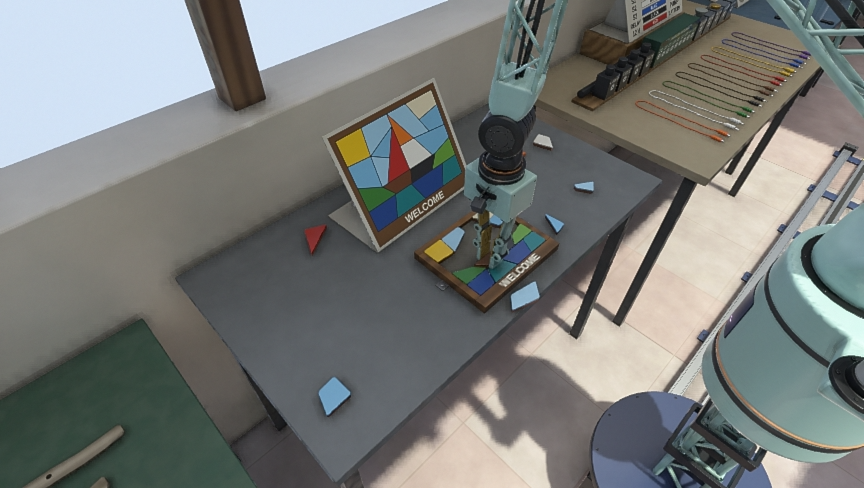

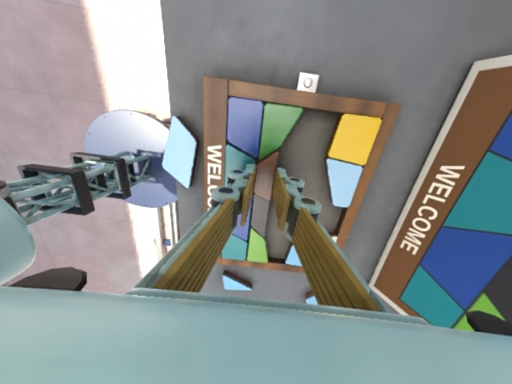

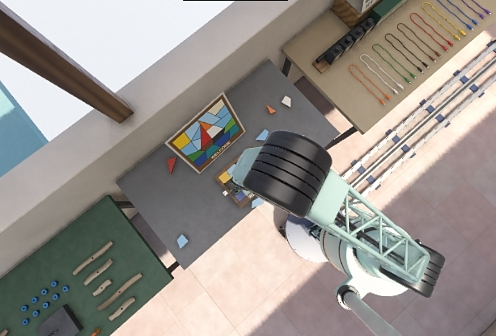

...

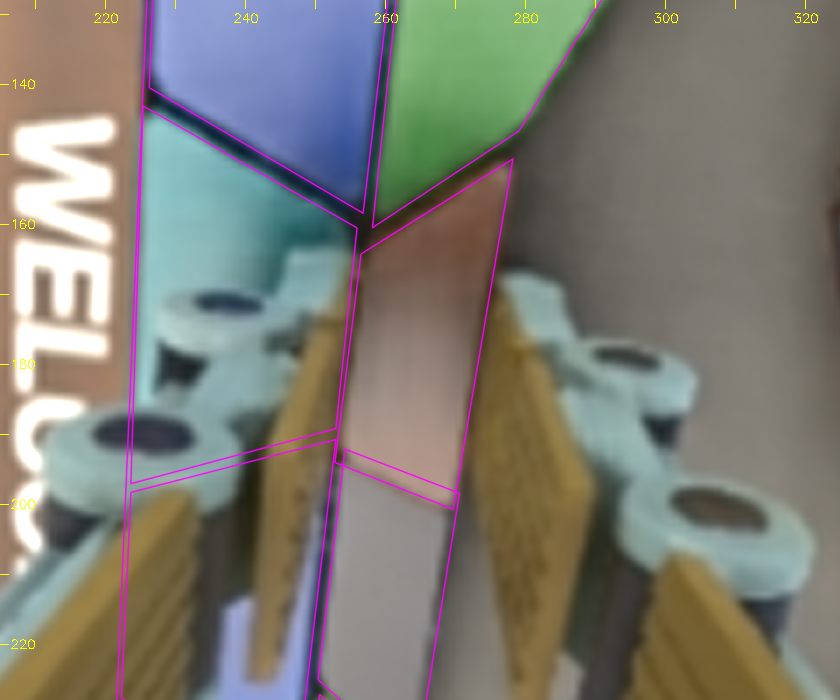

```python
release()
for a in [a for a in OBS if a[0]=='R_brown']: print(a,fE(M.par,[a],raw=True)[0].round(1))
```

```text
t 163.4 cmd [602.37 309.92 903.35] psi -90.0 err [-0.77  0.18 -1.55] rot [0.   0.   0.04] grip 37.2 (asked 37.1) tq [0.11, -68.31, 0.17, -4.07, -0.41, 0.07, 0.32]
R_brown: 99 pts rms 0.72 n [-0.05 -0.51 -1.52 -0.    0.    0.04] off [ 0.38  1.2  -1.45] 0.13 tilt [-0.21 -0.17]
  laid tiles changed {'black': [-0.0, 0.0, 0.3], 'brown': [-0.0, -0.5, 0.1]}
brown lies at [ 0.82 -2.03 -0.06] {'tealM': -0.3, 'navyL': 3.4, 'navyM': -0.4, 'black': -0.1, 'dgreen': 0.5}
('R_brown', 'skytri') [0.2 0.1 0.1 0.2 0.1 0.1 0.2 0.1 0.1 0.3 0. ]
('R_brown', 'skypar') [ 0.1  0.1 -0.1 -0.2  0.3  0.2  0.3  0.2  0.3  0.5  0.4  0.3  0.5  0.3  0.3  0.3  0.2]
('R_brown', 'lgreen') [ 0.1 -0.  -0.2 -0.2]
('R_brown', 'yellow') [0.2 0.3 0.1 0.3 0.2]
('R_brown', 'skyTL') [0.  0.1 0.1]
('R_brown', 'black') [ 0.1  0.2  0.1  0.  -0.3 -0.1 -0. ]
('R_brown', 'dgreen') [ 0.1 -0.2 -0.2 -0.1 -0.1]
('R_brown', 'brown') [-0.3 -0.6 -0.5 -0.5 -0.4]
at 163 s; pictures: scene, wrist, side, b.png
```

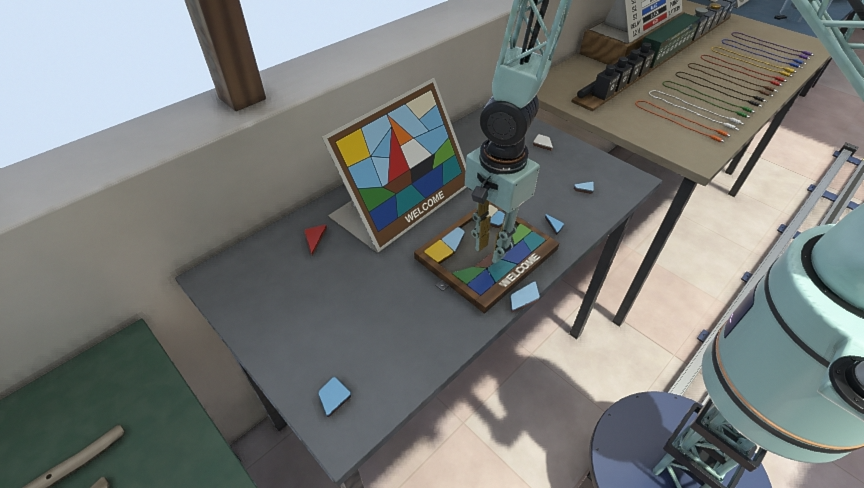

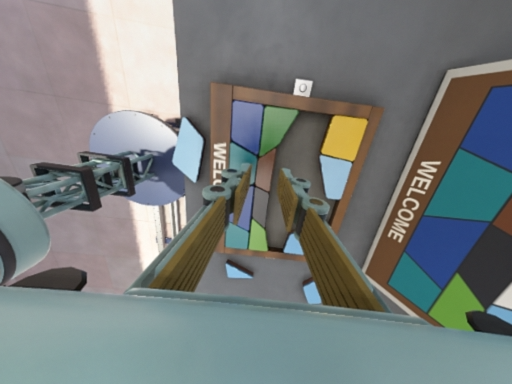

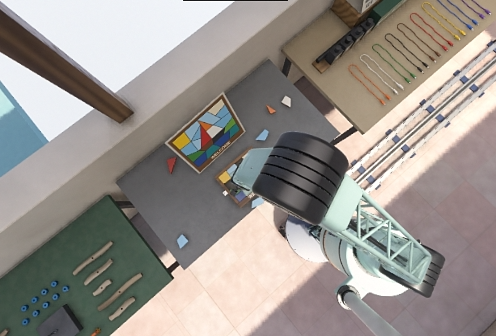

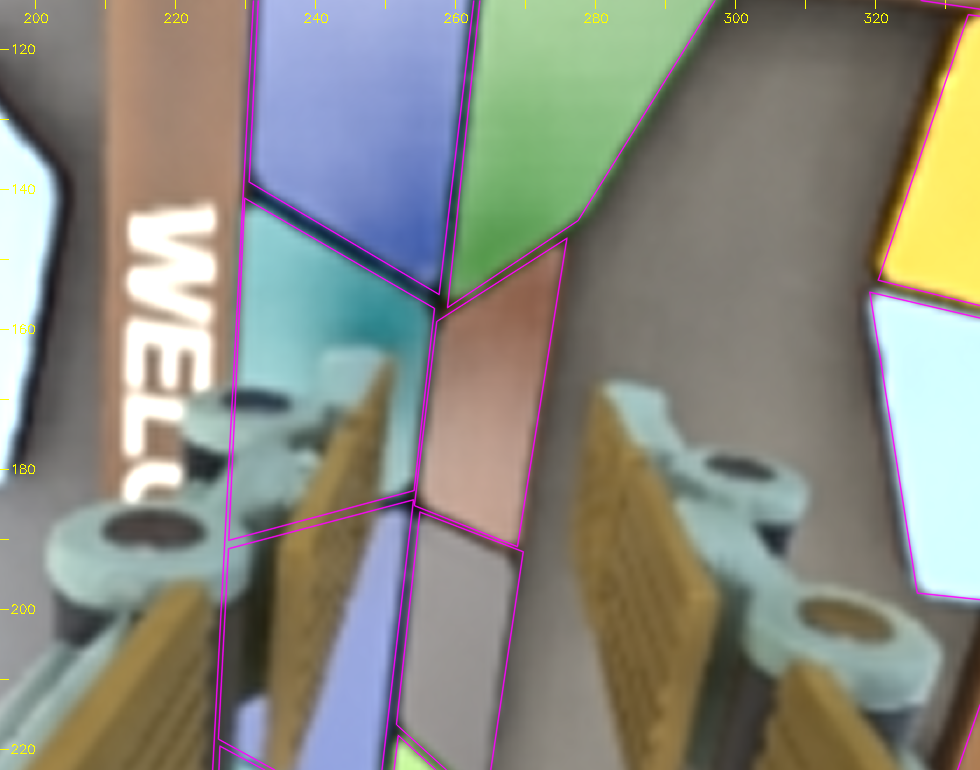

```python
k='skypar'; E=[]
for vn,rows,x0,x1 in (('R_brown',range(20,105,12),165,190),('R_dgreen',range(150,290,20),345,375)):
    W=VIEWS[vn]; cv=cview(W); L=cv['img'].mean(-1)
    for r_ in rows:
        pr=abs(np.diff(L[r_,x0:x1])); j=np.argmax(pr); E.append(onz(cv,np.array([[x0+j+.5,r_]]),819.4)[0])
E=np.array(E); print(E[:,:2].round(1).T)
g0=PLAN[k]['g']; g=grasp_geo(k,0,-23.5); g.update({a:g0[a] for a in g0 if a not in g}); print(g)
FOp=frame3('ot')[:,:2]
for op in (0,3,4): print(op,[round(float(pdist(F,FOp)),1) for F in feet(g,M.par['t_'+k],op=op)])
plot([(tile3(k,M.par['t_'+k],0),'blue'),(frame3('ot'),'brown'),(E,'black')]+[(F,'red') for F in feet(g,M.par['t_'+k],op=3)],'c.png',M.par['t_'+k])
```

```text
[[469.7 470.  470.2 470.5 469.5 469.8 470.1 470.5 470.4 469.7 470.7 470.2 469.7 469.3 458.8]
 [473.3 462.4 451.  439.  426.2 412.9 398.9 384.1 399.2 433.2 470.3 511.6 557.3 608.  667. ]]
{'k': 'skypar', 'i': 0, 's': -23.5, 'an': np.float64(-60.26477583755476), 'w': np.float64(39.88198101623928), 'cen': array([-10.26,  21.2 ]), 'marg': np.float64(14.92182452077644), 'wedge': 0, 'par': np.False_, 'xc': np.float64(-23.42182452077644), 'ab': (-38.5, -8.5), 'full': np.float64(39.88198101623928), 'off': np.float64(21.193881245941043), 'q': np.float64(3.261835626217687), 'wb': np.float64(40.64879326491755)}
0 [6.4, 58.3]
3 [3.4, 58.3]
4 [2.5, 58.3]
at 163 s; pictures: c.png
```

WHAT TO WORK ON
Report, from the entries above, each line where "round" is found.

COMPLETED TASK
for a in [a for a in OBS if a[0]=='R_brown']: print(a,fE(M.par,[a],raw=True)[0].round(1))
E=np.array(E); print(E[:,:2].round(1).T)
for op in (0,3,4): print(op,[round(float(pdist(F,FOp)),1) for F in feet(g,M.par['t_'+k],op=op)])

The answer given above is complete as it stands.